Daddy explained in that soft, gentle voice of his, the one he used to reassure me. “Sweetheart, you know why. It was black and white together.”
“Mama said black and white should be separated.”
“She’s right. It’s better that way. Maybe this proves it.” It’s what I had been taught in a thousand little ways—separate entrances, separate drinking fountains, separate ways of talking to people and looking at them. It had been passed to me, and I had taken it. But today, seeing what had happened in my town, I thought of Lavender’s question: Would I pass it on?

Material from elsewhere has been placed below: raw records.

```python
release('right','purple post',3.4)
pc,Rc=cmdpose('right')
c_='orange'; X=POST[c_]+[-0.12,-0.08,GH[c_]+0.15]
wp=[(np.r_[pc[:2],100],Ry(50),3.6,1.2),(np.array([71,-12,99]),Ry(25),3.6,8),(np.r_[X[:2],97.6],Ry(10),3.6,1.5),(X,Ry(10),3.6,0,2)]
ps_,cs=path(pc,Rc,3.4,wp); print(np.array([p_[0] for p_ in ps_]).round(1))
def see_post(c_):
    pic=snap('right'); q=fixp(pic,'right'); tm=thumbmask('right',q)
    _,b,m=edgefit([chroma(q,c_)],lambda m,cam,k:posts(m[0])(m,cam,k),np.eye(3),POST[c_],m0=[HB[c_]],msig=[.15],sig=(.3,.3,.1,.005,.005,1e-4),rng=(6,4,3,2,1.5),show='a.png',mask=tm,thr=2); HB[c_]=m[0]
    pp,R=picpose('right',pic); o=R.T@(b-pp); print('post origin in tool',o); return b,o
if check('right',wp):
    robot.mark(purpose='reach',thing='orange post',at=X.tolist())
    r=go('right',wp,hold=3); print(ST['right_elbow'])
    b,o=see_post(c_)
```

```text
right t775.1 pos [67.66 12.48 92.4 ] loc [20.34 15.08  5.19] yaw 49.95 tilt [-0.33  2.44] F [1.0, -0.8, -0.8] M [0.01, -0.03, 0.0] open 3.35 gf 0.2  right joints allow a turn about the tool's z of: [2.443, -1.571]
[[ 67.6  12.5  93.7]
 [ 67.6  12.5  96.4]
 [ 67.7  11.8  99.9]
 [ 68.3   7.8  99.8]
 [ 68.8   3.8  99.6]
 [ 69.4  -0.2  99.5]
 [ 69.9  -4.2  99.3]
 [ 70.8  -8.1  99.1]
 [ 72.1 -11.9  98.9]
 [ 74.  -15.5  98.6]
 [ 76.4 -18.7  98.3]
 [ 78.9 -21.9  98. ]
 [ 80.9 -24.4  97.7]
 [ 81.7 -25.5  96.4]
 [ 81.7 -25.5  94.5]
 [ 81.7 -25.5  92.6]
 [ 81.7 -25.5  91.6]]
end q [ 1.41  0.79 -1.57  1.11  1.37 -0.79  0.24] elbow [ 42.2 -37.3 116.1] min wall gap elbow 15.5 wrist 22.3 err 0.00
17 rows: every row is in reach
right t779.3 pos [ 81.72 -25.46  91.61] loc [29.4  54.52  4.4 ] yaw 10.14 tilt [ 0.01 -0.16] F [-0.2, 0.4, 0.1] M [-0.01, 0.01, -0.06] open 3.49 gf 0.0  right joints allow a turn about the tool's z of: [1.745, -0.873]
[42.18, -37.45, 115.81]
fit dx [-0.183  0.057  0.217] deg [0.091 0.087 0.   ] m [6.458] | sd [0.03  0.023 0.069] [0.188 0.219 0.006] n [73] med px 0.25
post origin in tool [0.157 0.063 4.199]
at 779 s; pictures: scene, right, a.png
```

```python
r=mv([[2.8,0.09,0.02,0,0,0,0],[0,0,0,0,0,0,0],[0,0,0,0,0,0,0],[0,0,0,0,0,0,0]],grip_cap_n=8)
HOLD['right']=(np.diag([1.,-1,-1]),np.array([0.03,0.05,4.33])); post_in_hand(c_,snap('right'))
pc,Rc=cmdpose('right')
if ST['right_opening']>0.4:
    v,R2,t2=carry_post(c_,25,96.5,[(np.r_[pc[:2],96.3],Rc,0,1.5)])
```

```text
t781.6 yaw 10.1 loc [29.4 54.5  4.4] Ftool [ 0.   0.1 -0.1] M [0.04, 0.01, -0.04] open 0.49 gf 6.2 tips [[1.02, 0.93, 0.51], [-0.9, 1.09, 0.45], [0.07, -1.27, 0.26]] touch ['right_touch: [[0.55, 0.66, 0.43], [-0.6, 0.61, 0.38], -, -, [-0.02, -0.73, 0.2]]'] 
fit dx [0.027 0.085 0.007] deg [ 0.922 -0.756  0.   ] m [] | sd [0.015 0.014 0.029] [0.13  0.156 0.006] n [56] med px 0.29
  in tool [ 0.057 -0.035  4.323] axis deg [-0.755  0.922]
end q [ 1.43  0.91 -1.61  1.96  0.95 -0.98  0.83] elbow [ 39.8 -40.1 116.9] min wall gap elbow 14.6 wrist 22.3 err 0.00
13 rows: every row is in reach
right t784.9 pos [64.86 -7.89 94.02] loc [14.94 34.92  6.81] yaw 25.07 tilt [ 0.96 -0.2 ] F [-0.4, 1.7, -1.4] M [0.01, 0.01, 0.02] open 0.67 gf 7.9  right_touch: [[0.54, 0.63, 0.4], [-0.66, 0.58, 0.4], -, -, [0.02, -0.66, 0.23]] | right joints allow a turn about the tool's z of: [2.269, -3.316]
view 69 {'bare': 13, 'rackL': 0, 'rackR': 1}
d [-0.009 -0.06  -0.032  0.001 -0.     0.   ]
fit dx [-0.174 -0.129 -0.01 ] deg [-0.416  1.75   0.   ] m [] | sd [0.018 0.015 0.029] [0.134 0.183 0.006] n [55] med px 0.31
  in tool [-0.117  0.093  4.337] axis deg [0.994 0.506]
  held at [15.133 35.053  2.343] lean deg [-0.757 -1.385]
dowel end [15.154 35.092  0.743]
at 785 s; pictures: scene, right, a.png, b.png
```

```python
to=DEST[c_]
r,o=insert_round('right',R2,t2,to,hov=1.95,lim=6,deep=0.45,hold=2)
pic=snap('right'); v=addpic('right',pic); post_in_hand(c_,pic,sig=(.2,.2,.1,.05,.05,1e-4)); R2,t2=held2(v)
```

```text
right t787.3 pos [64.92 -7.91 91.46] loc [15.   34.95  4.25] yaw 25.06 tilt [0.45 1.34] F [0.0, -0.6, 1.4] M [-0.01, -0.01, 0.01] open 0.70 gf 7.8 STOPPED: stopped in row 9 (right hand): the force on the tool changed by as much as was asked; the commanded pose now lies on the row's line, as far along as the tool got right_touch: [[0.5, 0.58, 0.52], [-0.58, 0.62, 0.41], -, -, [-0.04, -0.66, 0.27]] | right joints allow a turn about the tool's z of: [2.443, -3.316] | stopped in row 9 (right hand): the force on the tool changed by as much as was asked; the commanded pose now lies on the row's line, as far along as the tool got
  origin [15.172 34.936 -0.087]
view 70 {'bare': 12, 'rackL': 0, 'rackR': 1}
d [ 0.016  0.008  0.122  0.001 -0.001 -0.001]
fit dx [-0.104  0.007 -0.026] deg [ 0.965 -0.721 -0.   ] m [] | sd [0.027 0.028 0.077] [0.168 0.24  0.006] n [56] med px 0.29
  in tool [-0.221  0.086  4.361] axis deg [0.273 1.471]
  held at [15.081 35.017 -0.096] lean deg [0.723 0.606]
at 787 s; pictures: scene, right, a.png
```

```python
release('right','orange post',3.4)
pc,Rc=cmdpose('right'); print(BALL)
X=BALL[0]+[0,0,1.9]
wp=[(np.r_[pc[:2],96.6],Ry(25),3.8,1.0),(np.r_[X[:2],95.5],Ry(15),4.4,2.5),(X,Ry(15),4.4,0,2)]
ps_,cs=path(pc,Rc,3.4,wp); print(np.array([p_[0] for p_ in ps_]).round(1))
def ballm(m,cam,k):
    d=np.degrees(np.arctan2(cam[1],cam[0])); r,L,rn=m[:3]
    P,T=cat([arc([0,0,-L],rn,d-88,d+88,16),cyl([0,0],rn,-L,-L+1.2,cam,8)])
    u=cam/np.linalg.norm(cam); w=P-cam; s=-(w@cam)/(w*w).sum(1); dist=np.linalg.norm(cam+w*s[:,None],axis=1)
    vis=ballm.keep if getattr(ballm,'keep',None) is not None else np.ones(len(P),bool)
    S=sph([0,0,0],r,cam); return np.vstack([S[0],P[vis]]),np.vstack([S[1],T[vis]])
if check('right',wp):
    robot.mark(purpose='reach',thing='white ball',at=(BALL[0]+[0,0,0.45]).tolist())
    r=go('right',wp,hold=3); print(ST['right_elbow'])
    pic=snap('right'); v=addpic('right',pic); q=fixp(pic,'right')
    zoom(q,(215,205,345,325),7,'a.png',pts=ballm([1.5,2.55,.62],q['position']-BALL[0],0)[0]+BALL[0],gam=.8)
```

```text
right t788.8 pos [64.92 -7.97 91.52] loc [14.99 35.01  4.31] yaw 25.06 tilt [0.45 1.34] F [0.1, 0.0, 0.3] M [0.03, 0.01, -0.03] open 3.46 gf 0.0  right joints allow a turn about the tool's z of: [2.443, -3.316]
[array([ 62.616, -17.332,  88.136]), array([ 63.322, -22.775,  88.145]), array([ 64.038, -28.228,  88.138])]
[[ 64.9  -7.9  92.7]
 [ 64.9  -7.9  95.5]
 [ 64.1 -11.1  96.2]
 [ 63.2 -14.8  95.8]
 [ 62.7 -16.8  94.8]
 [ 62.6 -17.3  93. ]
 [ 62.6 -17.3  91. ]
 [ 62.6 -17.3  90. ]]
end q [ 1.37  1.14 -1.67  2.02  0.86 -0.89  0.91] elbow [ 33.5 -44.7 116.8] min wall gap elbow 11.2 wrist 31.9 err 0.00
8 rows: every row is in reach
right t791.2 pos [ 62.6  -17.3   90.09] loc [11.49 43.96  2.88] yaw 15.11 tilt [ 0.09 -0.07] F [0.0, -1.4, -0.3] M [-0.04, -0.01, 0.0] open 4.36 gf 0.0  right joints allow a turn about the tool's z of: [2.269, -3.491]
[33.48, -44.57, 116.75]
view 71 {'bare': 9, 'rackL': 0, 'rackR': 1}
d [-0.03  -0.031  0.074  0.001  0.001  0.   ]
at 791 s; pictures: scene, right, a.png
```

At supper that night, Mama served roast beef. Afterward she brought out some apple pie. I took a bite, then pushed my plate away.
“I’m not hungry.”
Mama studied me with a pinched, worried expression. After Daddy and I had gotten home, I’d gone to my room and a few minutes later had heard the two of them arguing. I couldn’t hear the words, but I could tell Mama was angry. Happy Mother’s Day.
Mama glanced at Daddy, then back at me. “Your father told me what happened. Do you want to talk about it?”
What was there to say? My town was different from the way I’d thought it was. Maybe my father was too.
“No, ma’am,” I said.
I could see her struggle to find words. “Bo Blanchard and those other people … what they did was wrong. It was vicious and mean. But the Negroes—”
“Freedom Riders,” I said. “They weren’t all Negroes.”
“Maybe they were a little bit wrong too.”
“They just wanted to ride the bus.”
“Sweetheart,” said Mama, “this is the way we are. We’ve lived like this for a hundred years. Things are changing, but they take time.”
“Let me ask you something,” Daddy said in a quiet voice. “If the Freedom Riders hadn’t come here, would anyone have gotten hurt?”
“Well, no,” I said.
“Then don’t you think they might share some of the blame?”
In the parking lot of Forsyth’s Grocery I had seen something awful. Was it here too, in my house, at our table? There were no angry mobs, no fires or threats, no clubs or chains—just apple pie, two cups of coffee, and a glass of milk. We weren’t burning buses or beating people up. We weren’t doing anything. Maybe that was the problem.